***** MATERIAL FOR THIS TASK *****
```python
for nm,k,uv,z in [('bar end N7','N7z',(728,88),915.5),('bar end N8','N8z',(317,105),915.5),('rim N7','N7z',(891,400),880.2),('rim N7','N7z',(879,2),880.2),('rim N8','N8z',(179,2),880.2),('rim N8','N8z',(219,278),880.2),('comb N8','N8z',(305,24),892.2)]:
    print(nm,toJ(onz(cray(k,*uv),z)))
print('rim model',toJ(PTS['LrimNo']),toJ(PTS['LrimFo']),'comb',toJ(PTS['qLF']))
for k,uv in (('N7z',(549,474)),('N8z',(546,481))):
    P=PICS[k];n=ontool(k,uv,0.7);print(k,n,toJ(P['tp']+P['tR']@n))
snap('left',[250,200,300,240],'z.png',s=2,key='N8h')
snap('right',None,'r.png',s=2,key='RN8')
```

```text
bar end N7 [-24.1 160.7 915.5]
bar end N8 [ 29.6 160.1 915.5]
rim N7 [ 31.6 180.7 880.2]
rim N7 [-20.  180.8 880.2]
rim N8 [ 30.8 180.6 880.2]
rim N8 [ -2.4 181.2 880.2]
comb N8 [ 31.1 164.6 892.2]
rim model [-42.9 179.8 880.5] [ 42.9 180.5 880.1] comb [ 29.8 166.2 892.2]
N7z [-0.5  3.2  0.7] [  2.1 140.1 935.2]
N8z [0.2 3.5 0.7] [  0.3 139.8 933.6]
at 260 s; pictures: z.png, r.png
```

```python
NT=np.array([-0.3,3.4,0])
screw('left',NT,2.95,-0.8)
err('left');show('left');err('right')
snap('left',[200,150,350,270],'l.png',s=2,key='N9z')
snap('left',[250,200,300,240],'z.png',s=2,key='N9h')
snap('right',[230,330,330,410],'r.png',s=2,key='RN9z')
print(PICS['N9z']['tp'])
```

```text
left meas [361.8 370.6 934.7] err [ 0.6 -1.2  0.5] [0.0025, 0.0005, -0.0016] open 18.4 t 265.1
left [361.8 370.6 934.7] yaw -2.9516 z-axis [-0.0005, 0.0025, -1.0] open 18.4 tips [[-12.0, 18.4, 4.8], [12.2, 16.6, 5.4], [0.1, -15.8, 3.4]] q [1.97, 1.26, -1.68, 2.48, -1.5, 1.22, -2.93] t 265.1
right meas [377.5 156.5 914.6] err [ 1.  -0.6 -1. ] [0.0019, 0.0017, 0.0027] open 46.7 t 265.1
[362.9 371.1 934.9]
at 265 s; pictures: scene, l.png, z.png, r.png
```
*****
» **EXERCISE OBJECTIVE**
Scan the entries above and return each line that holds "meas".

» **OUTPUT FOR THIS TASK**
left meas [361.8 370.6 934.7] err [ 0.6 -1.2  0.5] [0.0025, 0.0005, -0.0016] open 18.4 t 265.1
right meas [377.5 156.5 914.6] err [ 1.  -0.6 -1. ] [0.0019, 0.0017, 0.0027] open 46.7 t 265.1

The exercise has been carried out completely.